Am beeindruckendsten (weil am Weitesten von den Erwartungen entfernt) ist jedoch Rocko Schamoni als Sänger Dirk Eberhard "Dickie" Schubert. Zum Schreien komisch spielt er diesen tumben bis spinnerten, aber sympathischen Typen, der mittlerweile den Internetshop "Surf & Schlurf" betreibt. Da gibt es zum Beispiel diese Szene, in der "Dickie" den Wasserhahn rhythmisch auf- und zumacht, um dann felsenfest überzeugt festzustellen: "Das ist meine Art von Musik." Eine grandios-liebevolle Persiflage auf die Experimentalkunst. Doch das ist längst nicht die einzige Satire.

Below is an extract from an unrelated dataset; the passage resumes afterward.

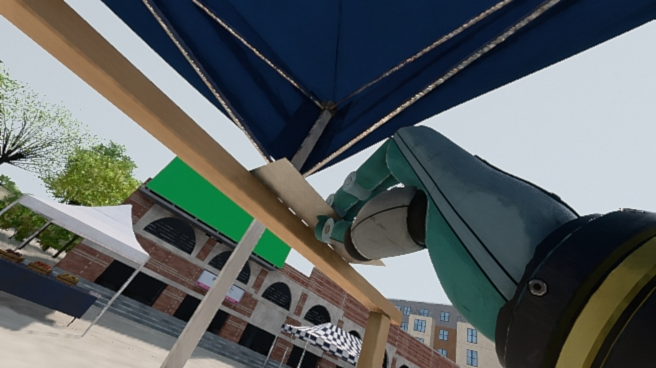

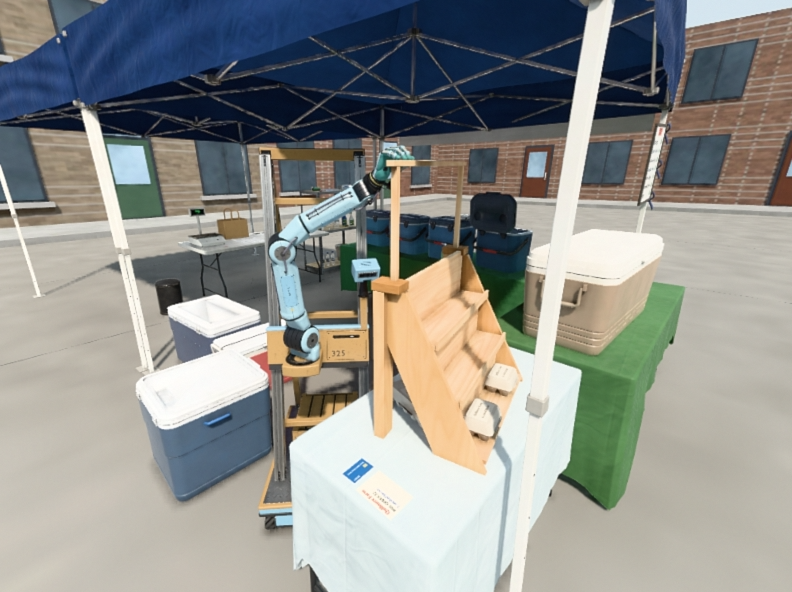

Der Film karikiert letztlich das gesamte Musikgeschäft vom Medienhype bis hin zur Marketingstrategie und erzählt damit mehr über die Branche, als so manche echte Doku. Wie etwa Produzent Alex Christensen, der der (realen) Welt instinktniedere Popkost wie "Du hast den schönsten Arsch der Welt" serviert, hübsch selbstironisch sein eigenes Klischee verkörpert, ist extrem lustig. Im Studio poliert er den Fraktus-Song "Affe sucht Liebe" zur Eurotrash-Nummer mit sexy Sängerin auf und sagt prototypische Sätze wie "Wir müssen näher an den Hit kommen".
In der zweiten Hälfte fällt die Dramaturgie des Films etwas ab. Der Schnitt hätte sicherlich zwei, drei längliche Sequenzen noch straffen können. Und der Betrachter beginnt sich zu fragen, ob die üppig portionierten Studio-Braun-Gags und der mitunter sehr kalauerige Humor von Lars Jessen (Stichworte: Amoklauf mit Dönerspieß beim Schlagermove) den Rest der Handlung tragen. Doch die Grundaussage der Geschichte, die die Gruppe weg vom Erfolgszwang zurück zu ihren alternativen Wurzeln führt, stimmt doch wieder äußerst versöhnlich.